7. Without going into these statutory provisions and the case laws relied upon by the parties, we are convinced that the impugned proceedings are nothing but an abuse of the process of law. It is not denied by the respondent Nos. 2 and 3 that they did not lodge complaint at Hisar. They also did not file an application withdrawing their complaint on the ground that it was wrongly filed here or that the said complaint may be transferred to Udaipur for investigation as the offence was committed at (2020) 3 SCC 54 (2001) 6 SCC 181 (2004) 8 SCC 100 Udaipur. They allowed the investigating agency to continue to investigate in which their statements were also recorded. The respondent No.3 was a gazetted Police Officer at the relevant time and was also well aware of the laws, in particular the Cr.P.C. and the provisions thereto. Neither the complainant nor the victim entered the witness box before the Hisar Court allowing total wastage of the valuable time of the Court and the investigating agency. Merely because she was a Police Officer, she first managed to get an FIR lodged at Hisar through her father, and thereafter she moved to her hometown at Udaipur and got another complaint lodged by her father within a week.

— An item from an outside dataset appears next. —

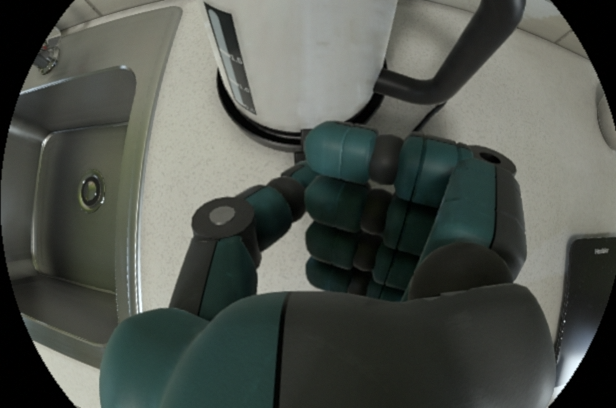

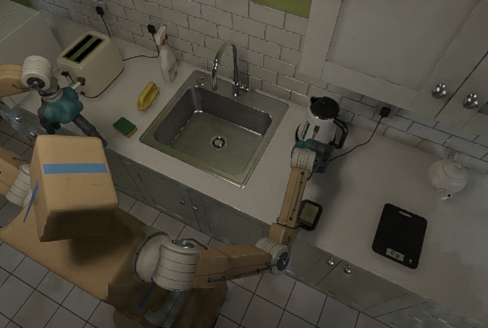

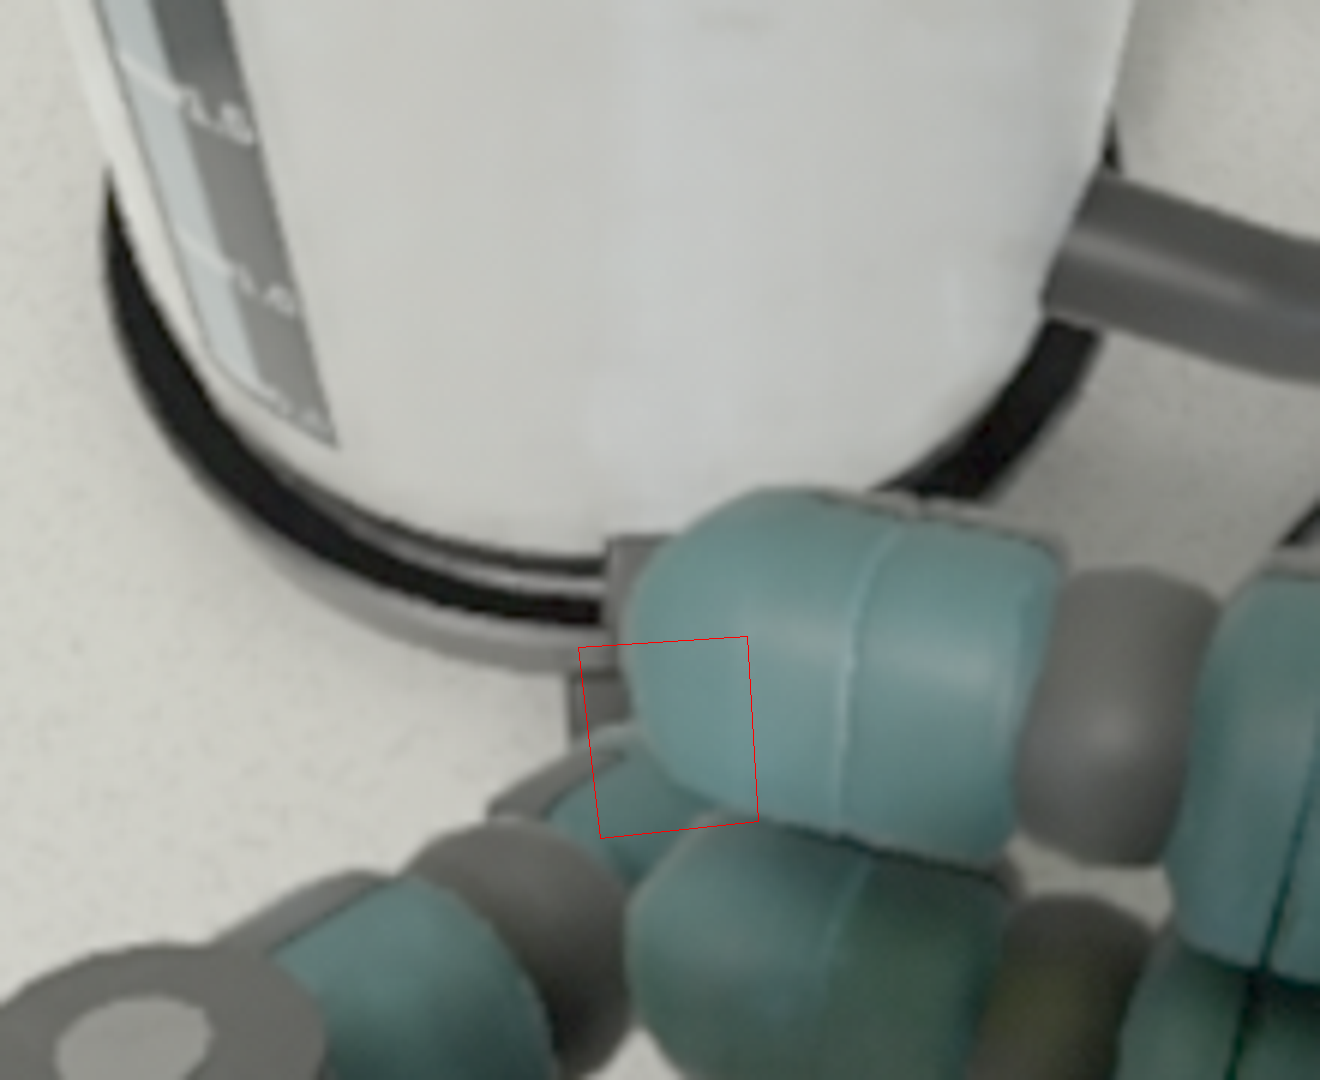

9. It is also not in dispute that in the complaint lodged at Udaipur, the allegations were the same as in the complaint at Hisar and additionally it was stated in the complaint at Udaipur that the complainant had earlier lodged a complaint at Hisar. Thus, the investigating agency at Udaipur was well aware of the complaint on similar allegations being lodged at Hisar. The High Court again fell in error in observing that the Rajasthan Police was not aware about the earlier proceedings initiated at Hisar. The High Court and the Rajasthan Police were expected to at least read the complaint carefully.
10. Thus, on both the counts, we find that the High Court fell in error in dismissing the petition of the appellant.
11. In the facts and circumstances as recorded above, we are of the view that respondent Nos. 2 and 3 had been misusing their official position by lodging complaints one after the other. Further, their conduct of neither appearing before the Trial Court at Hisar nor withdrawing their complaint at Hisar, would show that their only intention was to harass the appellant by first making him face a trial at Hisar and then again at Udaipur. It would also be relevant to note that the appellant had been arrested and thereafter granted bail. And now before this Court, the respondent Nos. 2 and 3 have been vehemently opposing the quashing of the FIR at Udaipur. We may also note that in the complaint made at Hisar, there are allegations to the effect that when respondent No.2 visited the appellant at Hisar, he had made a demand of Rs. 50,00,000/- and also an Innova Car. Thus, the argument that no offence was committed in Hisar but only at Udaipur was also not correct. We thus deprecate this practice of state machinery being misused for ulterior motives and for causing harassment to the other side, we are thus inclined to impose cost on the respondent No.2 in order to compensate the appellant.